I felt I had finally settled in. I never imagined leaving Paris. At the school, I met some actors from New York. On a return visit to the States I ran into one of them. He asked if I wanted to come along to one of his acting classes to see what it was all about. "Yeah, yeah, why not?" I wasn't doing anything. I discovered an immediate passion for acting. It seemed to bring everything together for me. I decided to stay and study.
Suddenly, my life was in New York, working as a waitress and taking acting classes. I imagined it would be a long and steady process. I'd start auditioning, first for showcase theaters, then Off-Off-Broadway—work my way up until, finally, someday, maybe Broadway.
Then, one day, I was asked if I wanted to audition for a film.
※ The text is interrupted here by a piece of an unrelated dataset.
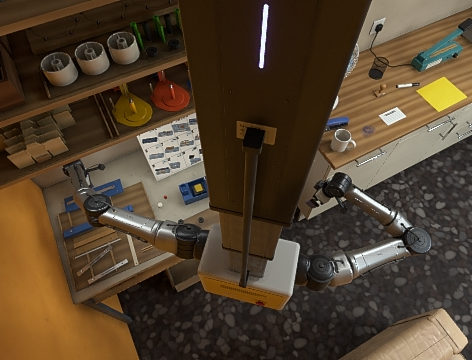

I would have to fly to Hollywood to do a screen test. It was like something out of an old movie. I didn't want to do film—my life was supposed to be in the theater. But it was winter in New York, I was broke, and my sister was sailing up the coast from Mexico and would be in California—I wanted to go see her. So I said, "yeah, why not? I've got nothing to lose."
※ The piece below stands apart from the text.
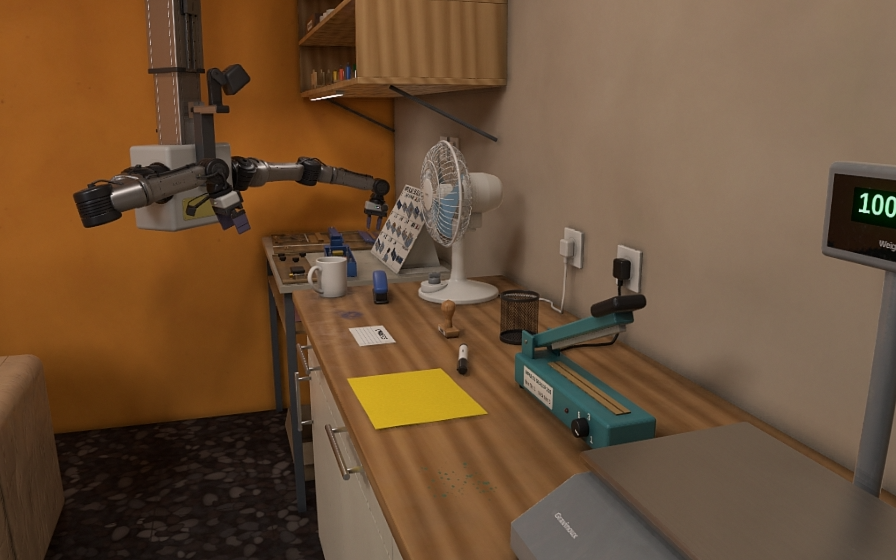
They picked me up from my fifth floor walk-up in the Village, flew me to Los Angeles, and took me to MGM to do a screen test. I did it and they gave me the part. And so began a new and totally unexpected chapter in my life.
So, I guess the point I want to make is this—there was no way I could have ever anticipated or planned the twists and turns my life took in those six short years. Sometimes, you just have to let life take you on its glorious journey. And the best time to do it is now—when you're young and full of curiosity and have no fear. Don't constrain yourself with expectations of success. Success will be a by-product of the life you lead. All success is individual, and sometimes, as in my case, completely accidental.
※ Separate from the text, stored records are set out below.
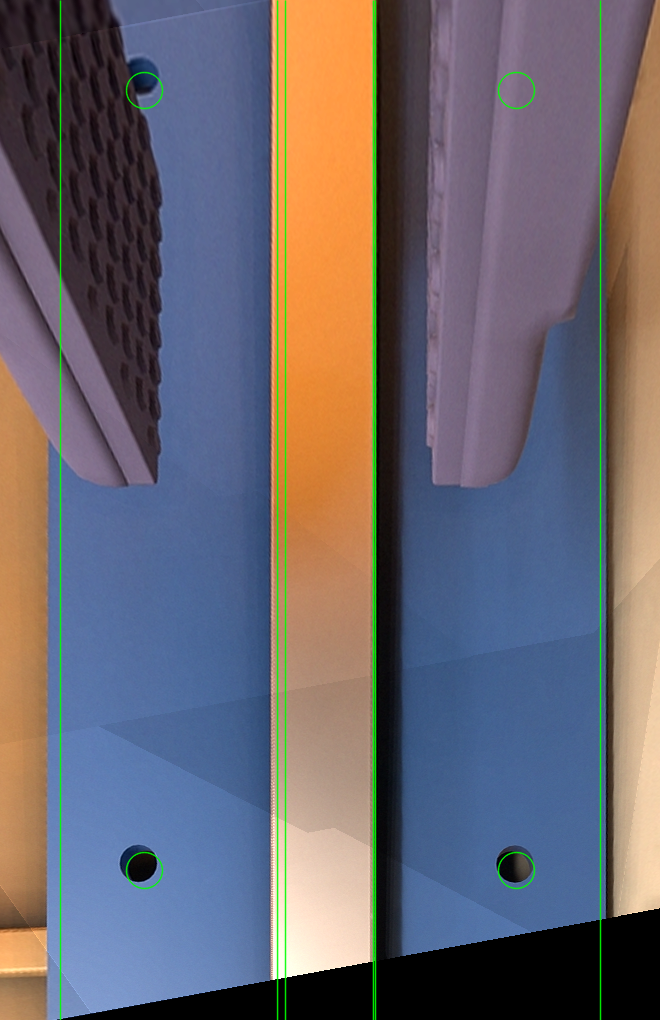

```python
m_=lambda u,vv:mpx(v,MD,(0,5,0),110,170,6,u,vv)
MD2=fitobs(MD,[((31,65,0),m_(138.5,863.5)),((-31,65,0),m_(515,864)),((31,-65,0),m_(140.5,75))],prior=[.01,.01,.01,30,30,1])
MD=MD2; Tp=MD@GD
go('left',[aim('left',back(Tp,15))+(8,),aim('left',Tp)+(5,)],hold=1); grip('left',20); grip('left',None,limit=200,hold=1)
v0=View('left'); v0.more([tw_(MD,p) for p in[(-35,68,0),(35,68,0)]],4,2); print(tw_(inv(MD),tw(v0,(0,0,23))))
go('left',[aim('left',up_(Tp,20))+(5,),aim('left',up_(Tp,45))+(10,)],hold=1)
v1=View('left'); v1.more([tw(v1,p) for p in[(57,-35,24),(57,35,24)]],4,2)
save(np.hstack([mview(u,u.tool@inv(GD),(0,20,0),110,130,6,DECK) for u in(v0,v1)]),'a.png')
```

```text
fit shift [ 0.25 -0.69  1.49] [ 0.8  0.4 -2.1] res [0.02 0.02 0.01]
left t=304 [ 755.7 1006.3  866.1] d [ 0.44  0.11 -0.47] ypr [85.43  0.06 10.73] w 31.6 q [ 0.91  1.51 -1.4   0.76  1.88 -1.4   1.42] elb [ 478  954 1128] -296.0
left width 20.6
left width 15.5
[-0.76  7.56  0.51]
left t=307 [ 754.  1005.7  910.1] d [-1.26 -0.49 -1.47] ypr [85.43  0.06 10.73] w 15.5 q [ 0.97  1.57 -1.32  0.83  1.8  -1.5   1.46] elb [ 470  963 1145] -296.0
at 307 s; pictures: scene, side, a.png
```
So today you are setting off on your next adventure. You are beginning, and what makes beginnings so thrilling is the unknown. What is vital is this initial confrontation with the unknown and how you decide to embrace it. The world is waiting for you. Explore it through your own humanity. Be guided by your higher self. Don't be dissuaded or discouraged, but do allow yourself to be sidetracked if that's what you want. Get off the fast track, off the grid—go out and wander.
I hope that you will commit yourselves to the pursuit of peace—to the practice of tolerance and compassion. And be good stewards to our precious Earth. I wish you all the courage to have an adventurer's heart and a life lived in the moment.